Kabut pagi menyelimuti Desa Angkasa, mengambang lembut seperti selimut yang menenangkan. Di kaki Pegunungan Biru Lazuardi, kehidupan berjalan perlahan, seolah waktu sendiri enggan tergesa-gesa. Tapi bagi Zuran, pemuda berusia tujuh belas tahun yang tengah melintasi hutan kecil di luar desa, hari itu terasa berbeda — udara terasa lebih berat, seakan menahan sesuatu yang tak kasat mata.
“Zuran! Jangan terlalu jauh!” suara kakeknya sempat menggema tadi pagi, tapi seperti biasa, Zuran terlalu ingin tahu untuk mematuhi peringatan itu.

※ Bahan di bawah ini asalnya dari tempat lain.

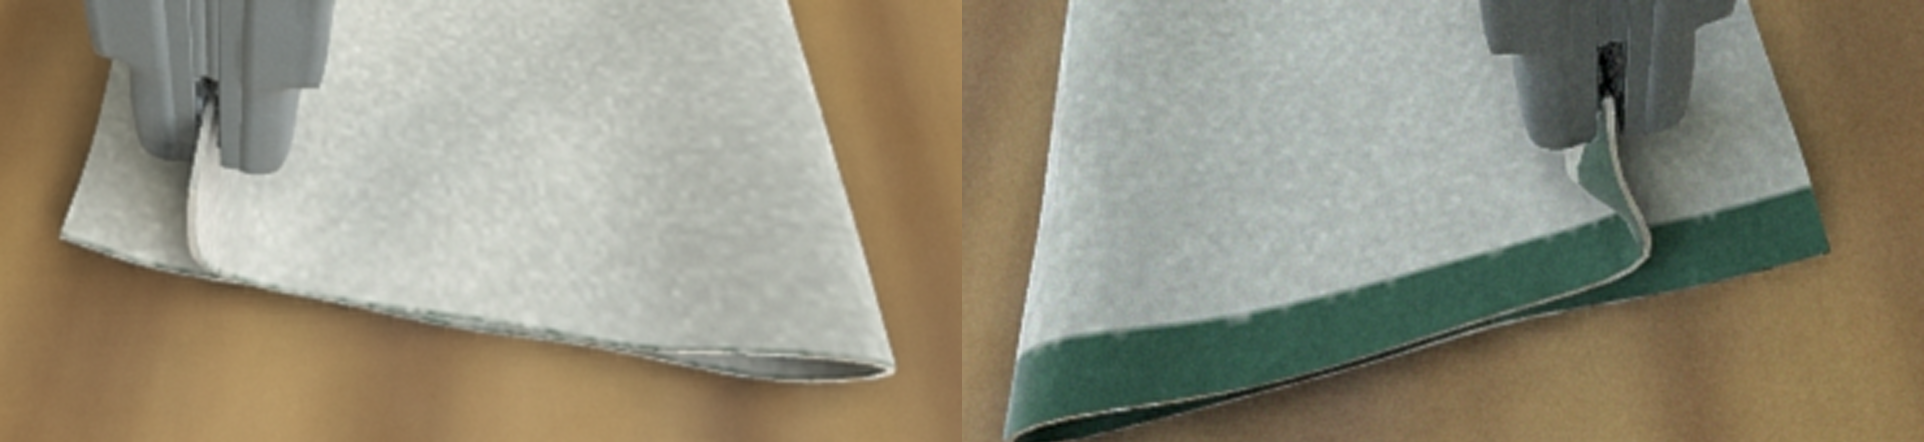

Dengan rambut hitam acak-acakan dan pakaian sederhana yang sudah kotor oleh tanah dan embun, Zuran menuruni lereng lembut. Dia tengah mencari akar obat untuk kakeknya yang sedang sakit, namun langkahnya terhenti ketika matanya menangkap cahaya aneh di antara akar pohon besar.
“Apakah itu... batu permata?”
Ia berjongkok, menyingkap daun-daun basah. Di sana, tertanam separuh ke tanah, adalah sebuah kristal bercahaya lembut. Warnanya biru safir, dan di tengahnya terlihat pusaran cahaya membentuk simbol burung phoenix kecil. Kristal itu berdenyut pelan… seperti bernapas.

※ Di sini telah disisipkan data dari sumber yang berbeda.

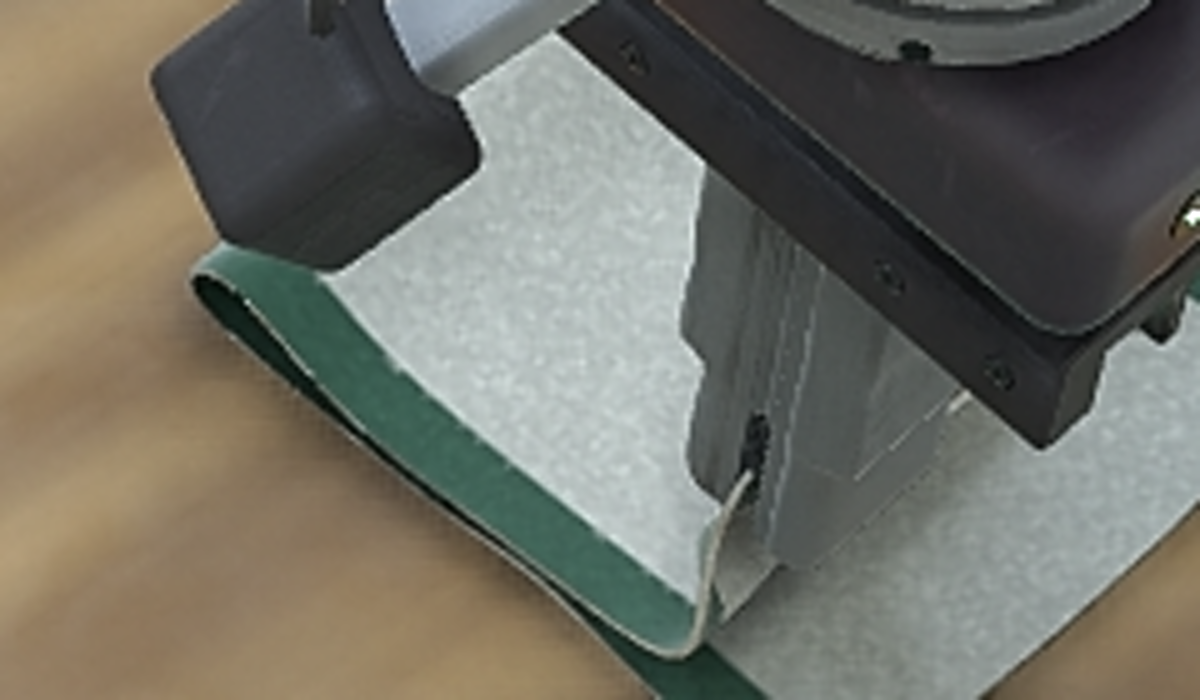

Zuran menelan ludah. Nalurinya berkata untuk pergi, tapi rasa penasarannya lebih kuat.
Begitu ia menyentuh kristal itu, dunia seolah membeku.
Angin berhenti bertiup.
Suara hutan lenyap.
Lalu, cahaya meledak dari kristal, membungkus tubuhnya dalam cahaya putih menyilaukan. Zuran terangkat beberapa sentimeter dari tanah, matanya membelalak saat panas luar biasa menembus kulitnya — namun bukan panas yang membakar, melainkan mengalir seperti sungai energi yang murni.

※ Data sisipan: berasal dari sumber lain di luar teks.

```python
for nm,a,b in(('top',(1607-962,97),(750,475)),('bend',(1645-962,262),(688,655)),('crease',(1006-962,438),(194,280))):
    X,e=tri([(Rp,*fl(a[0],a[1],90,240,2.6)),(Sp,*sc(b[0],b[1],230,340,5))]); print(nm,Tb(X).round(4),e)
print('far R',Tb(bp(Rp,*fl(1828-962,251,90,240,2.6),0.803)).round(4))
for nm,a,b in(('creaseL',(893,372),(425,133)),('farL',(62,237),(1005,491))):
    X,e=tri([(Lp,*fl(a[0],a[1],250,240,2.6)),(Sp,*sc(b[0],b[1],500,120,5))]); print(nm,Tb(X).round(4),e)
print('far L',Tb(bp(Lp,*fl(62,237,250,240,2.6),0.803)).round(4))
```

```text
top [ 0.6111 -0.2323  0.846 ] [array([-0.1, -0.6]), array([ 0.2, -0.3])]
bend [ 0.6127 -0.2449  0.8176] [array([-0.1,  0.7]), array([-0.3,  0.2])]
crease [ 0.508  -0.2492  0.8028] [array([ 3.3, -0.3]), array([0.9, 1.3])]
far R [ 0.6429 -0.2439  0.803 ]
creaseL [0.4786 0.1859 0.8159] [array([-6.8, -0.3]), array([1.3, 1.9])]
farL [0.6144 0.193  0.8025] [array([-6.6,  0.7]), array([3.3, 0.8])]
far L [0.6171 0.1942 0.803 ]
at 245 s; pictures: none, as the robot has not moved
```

Ia mendengar suara… samar, lembut, seolah berasal dari dalam pikirannya:
> “Pewaris cahaya… yang terpilih oleh langit…”
Kemudian semuanya gelap.
---
Zuran terbangun dengan jantung berdebar dan tubuh dingin oleh embun. Kristal itu telah lenyap, namun di pergelangan tangan kirinya tampak sebuah tanda yang belum pernah ia lihat sebelumnya — lambang phoenix kecil, menyala halus seperti tinta bercahaya.
“Apa yang terjadi barusan…?”
Suaranya gemetar. Ia mencoba berdiri, tapi tubuhnya terasa ringan — terlalu ringan. Seolah ia menyatu dengan udara.
Saat itulah ia menyadari: ia bisa mendengar detak jantung burung di kejauhan. Ia bisa merasakan aliran air di bawah tanah. Ia bahkan tahu letak seekor rubah kecil yang bersembunyi di balik semak tiga puluh meter dari tempatnya berdiri.
“Ini… bukan mimpi, kan?”
Tapi sebelum ia sempat mencerna semuanya, suara berat terdengar dari balik pohon-pohon tua.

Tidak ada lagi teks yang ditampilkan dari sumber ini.